Muss ich meine Vorstrafe tatsächlich angeben?
Gefährdet diese Vorstrafe meine Zulassung zum Referendariat oder schließt sie diese ggf. sogar aus?

Eine Anfrage beim JPA hielt ich für ungeschickt.
Sehr geehrter Fragesteller,

gerne beantworte ich Ihre Frage.

Ihre Einschätzung ist richtig. Sie können sich zwar grundsätzlich als "unbestraft" nach § 53 I BZRG bezeichnen, aufgrund der Belehrung müssen Sie aber jede Bestrafung angeben, auch solche die nicht ins Führungszeugnis aufzunehmen sind.

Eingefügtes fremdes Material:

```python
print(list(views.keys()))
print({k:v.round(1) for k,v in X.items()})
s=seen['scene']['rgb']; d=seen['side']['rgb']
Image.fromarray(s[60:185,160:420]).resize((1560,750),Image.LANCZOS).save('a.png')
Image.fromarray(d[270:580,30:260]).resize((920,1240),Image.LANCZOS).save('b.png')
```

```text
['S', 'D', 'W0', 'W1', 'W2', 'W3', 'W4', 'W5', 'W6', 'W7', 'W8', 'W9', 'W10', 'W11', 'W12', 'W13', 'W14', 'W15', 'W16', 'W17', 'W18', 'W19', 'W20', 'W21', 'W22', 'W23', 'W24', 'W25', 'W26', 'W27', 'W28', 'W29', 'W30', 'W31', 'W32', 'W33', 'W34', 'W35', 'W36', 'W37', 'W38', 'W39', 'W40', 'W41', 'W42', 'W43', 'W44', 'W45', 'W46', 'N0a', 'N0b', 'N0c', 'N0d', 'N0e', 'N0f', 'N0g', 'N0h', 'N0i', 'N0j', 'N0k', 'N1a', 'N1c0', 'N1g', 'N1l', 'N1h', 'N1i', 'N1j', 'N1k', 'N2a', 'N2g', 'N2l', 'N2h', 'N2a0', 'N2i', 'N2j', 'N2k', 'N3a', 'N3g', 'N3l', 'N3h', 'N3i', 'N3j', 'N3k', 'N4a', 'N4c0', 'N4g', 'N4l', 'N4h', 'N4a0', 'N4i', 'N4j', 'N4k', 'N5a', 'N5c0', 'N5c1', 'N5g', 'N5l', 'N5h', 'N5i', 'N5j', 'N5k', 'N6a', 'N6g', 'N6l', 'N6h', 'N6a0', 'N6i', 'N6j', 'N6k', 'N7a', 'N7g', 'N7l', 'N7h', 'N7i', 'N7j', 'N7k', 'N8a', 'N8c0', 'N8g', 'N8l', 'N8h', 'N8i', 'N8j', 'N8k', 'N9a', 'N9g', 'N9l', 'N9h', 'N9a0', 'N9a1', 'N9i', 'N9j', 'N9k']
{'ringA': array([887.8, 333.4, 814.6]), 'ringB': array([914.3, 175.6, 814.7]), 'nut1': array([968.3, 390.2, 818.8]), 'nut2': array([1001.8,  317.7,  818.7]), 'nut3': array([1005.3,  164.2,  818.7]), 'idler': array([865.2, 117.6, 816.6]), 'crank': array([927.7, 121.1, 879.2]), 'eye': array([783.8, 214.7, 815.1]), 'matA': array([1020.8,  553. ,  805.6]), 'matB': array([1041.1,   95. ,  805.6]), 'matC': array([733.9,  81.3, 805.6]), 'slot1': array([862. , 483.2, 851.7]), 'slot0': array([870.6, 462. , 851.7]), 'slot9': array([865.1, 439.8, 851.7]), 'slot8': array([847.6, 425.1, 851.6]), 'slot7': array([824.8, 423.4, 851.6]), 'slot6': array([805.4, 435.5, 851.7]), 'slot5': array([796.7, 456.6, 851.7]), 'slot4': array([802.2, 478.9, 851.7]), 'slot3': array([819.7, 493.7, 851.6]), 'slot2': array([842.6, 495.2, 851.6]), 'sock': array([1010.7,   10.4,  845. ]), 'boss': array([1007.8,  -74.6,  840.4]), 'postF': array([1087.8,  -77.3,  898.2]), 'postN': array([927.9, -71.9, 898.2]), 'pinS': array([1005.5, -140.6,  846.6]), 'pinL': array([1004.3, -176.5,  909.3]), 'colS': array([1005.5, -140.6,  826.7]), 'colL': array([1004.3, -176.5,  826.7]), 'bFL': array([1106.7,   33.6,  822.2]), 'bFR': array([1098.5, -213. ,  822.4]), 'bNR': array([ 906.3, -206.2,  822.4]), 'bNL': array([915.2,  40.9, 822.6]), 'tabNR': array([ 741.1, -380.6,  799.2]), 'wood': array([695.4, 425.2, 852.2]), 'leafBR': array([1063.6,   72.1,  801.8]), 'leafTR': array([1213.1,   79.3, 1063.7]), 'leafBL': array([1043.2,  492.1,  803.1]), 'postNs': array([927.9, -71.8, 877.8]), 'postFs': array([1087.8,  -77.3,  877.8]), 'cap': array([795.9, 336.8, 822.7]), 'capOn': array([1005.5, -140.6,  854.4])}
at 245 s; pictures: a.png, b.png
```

Ihre Zulassung sollte dennoch nicht gefährdet sein. Unabhängig davon, ob der Vorbereitungsdienst als Beamtenverhältnis oder im Angestelltenverhältnis durchgeführt wird, gelten als Maßstab die beamtenechtlichen Grundsätze und dabei die insbesondere die Maßstäbe für Berufsrichter. Die allgemeine Grenze ist eine Freiheitsstrafe von einem Jahr für eine vorsätzliche Tat nach § 24 Nr. 1 DRiG. Eine Tat nach § 315 c kann auch komplett fahrlässig begangen werden. Bei Ihrer Strafe sehe ich keine Gefahr, zumal auch kein Bezug zum Dienstverhältnis herstellbar ist.

Wenn Sie bei der Einstellung aber falsche Angaben machen, risikieren Sie die spätere Anfechtung oder Aufhebung. Sie sollten daher mit offenen Karten spielen.